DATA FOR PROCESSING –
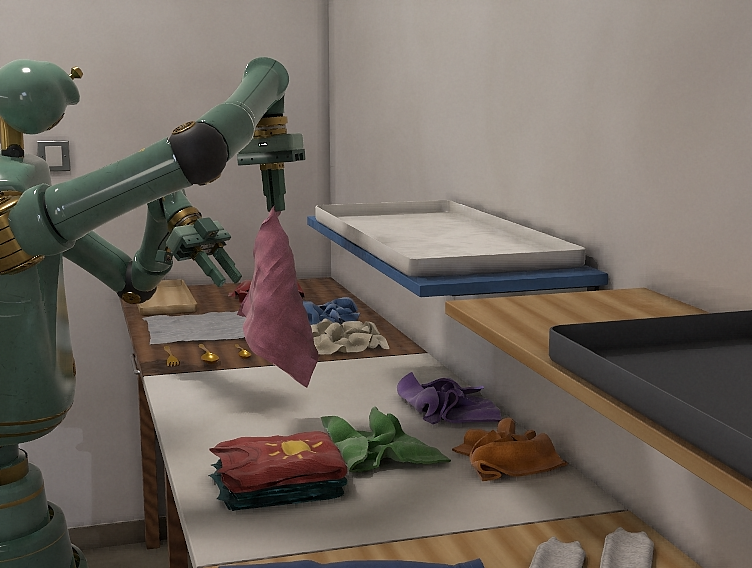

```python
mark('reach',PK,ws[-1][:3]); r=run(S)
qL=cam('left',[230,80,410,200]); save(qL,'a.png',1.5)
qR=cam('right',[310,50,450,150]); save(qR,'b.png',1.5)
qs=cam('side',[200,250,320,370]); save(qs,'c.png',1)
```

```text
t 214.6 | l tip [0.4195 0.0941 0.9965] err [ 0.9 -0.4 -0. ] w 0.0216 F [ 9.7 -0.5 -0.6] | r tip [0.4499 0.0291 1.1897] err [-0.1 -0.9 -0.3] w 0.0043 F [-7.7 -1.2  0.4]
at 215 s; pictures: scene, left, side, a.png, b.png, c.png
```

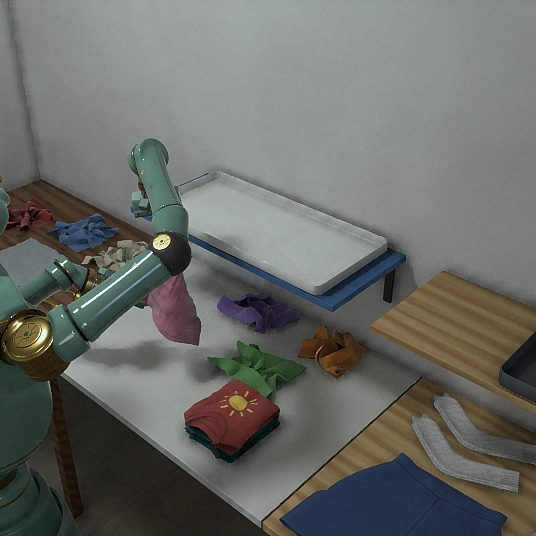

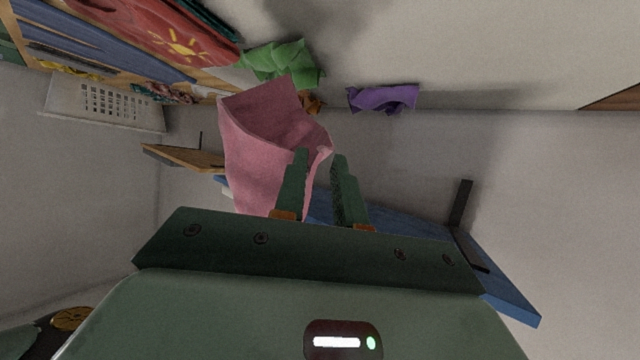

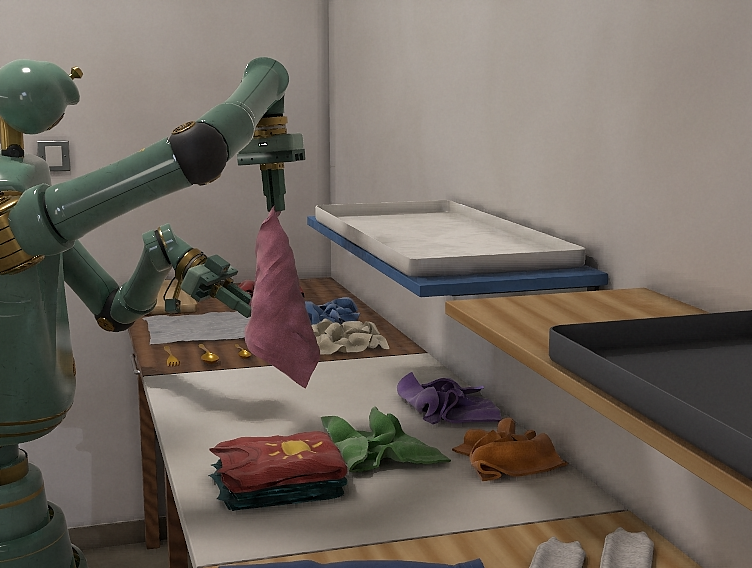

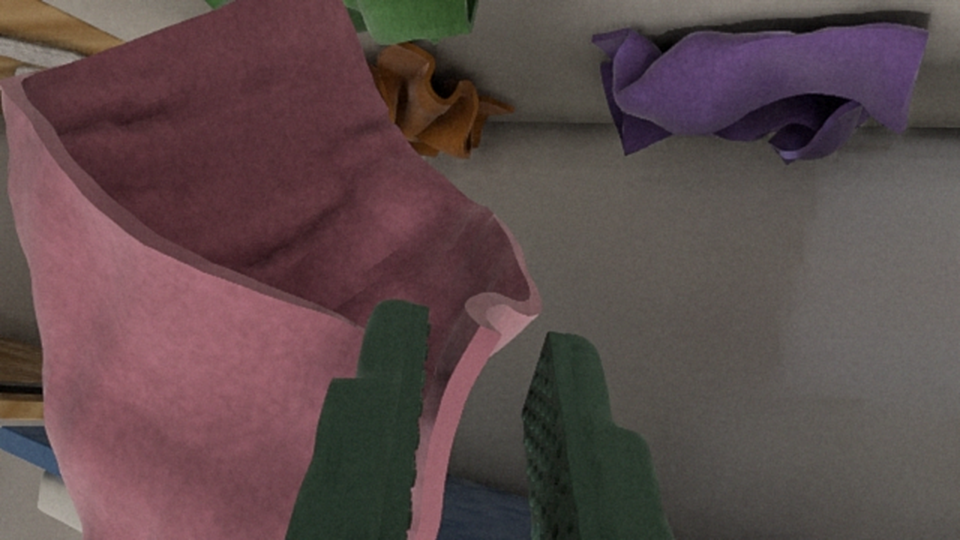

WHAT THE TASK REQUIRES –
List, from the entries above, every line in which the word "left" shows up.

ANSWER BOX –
qL=cam('left',[230,80,410,200]); save(qL,'a.png',1.5)
at 215 s; pictures: scene, left, side, a.png, b.png, c.png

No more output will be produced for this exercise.